Overview
Genomics is the science of genomes: it is the study of all the genetic material of an organism. In humans, the genome consists of information carried in 23 pairs of chromosomes in the nucleus, as well as mitochondrial DNA. In genomics, both coding and non-coding DNA is sequenced and analyzed. Genomics allows a better understanding of all living things, their evolution, and their diversity. It has a myriad of uses: for example, to build phylogenetic trees, to improve productivity and sustainability of crops, assisting criminal investigations, identifying genes associated with diseases, or targeting optimal treatment for cancer patients.

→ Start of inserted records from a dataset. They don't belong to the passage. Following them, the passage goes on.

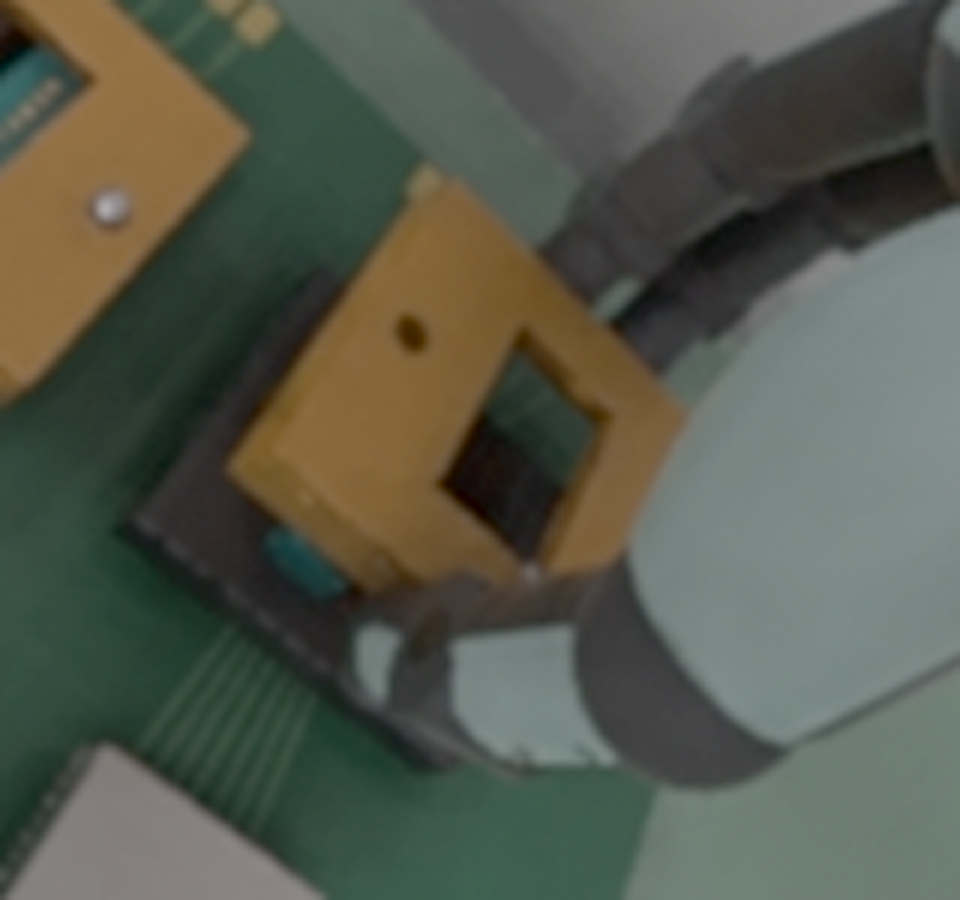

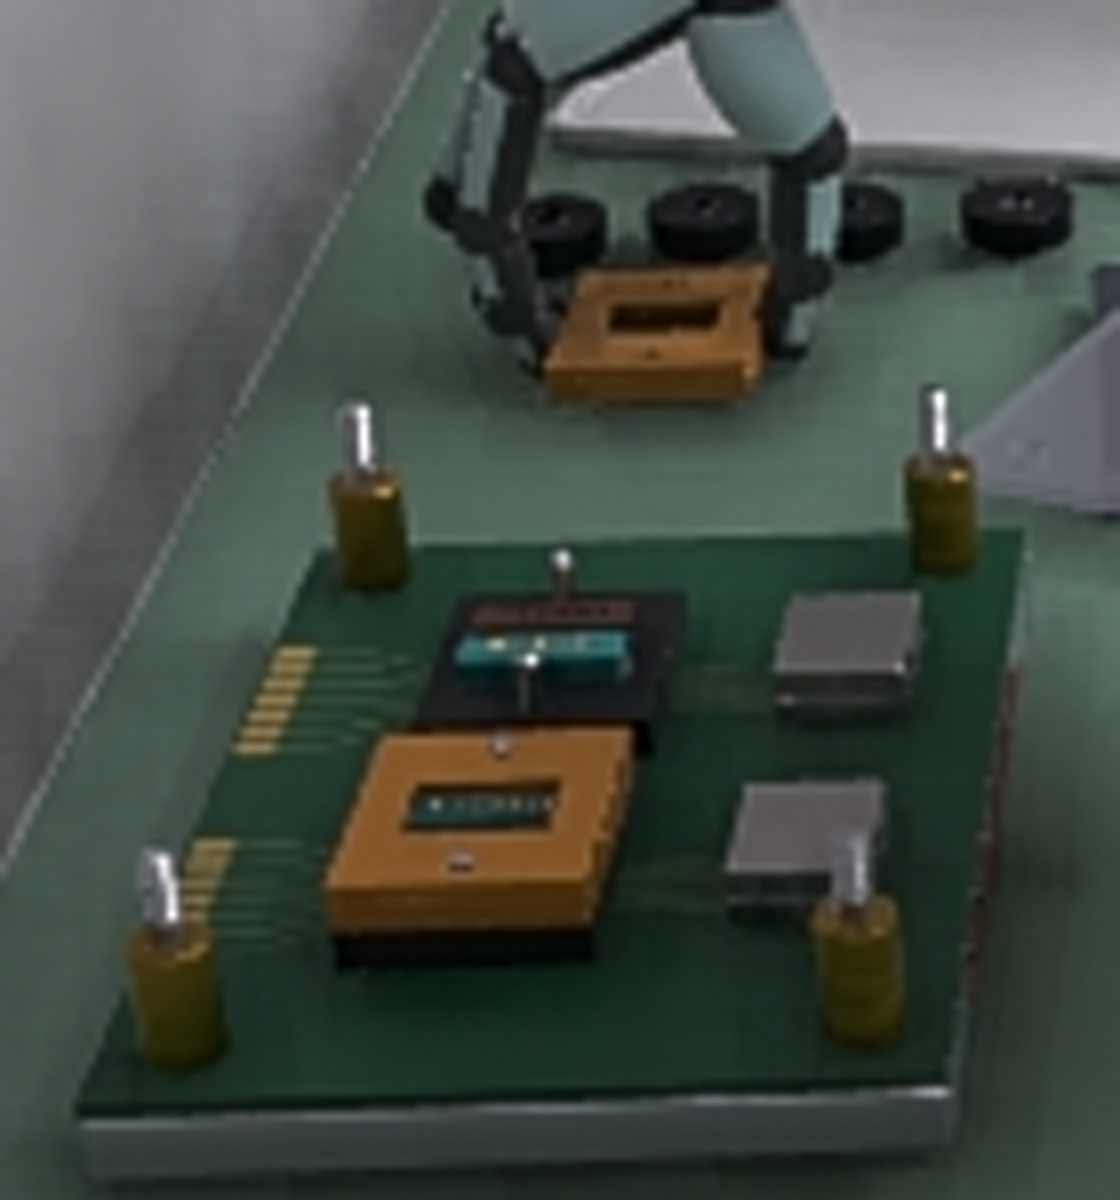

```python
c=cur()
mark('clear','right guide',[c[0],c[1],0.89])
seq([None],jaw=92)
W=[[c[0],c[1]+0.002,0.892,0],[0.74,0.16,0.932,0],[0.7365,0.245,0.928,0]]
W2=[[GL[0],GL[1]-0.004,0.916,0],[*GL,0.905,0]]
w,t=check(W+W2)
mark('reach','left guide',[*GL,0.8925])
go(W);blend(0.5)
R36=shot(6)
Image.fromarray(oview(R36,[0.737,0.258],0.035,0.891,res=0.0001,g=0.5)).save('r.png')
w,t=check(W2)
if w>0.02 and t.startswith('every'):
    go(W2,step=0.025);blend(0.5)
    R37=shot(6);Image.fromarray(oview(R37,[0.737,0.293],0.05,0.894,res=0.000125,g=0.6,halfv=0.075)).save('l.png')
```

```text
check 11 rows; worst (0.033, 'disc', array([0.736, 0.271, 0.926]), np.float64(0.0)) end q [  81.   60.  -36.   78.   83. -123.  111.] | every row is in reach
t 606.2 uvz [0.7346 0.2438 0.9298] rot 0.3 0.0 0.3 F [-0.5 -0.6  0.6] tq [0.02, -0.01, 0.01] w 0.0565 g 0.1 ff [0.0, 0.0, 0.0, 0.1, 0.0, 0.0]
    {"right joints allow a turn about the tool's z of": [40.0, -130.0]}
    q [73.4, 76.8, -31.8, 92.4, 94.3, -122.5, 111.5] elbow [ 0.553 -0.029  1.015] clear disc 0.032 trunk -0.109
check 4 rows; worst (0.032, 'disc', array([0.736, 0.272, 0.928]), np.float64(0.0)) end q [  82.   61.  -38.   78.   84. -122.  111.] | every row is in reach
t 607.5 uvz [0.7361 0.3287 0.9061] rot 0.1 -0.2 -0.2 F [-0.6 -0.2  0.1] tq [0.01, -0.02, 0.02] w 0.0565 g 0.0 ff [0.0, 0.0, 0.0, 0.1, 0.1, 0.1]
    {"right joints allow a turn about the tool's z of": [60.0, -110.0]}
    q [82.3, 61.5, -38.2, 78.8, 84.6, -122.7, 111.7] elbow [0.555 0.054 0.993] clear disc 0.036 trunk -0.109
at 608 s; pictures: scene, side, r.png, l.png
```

Over the past 30 years, significant technological developments in DNA sequencing took place, in particular, thanks to the international Human Genome Project effort. Technology now exists to sequence 60 billion DNA bases, which is 20 times the size of a human genome. With this abundance of information and big data, computer scientists and bioinformaticians work hand in hand with biologists in order to collect, store, and analyze the DNA sequencing outputs, while allowing the data to be accessed securely.
The success of genomics has opened the way for other large-scale methods to investigate biological systems in their entirety. Genomic studies can now be completed by other "omics" studies in order to gather data on living sets at all levels: species, populations, individuals, cells, proteins, RNA, DNA. Transcriptomics is the study of how the overall expression of genes varies under different experimental or pathological conditions. Proteomics is the study of all the proteins constituting an organism or system. Metabolomics is the study of all the metabolites (sugar, fats, other molecules) contained in a given biological system and their interactions. Undissociable from bioinformatics, the "omics" allow a global view of complex living sets in their environment, and as such, pave the way for personalized medicine.
Procedure
The study of individual genes has produced extraordinary insights into nearly all aspects of biology, ranging from disease and heredity to agriculture and evolution. However, many questions about how genes work and evolve can be answered only by studying all of an organism’s DNA—its genome—together as a whole.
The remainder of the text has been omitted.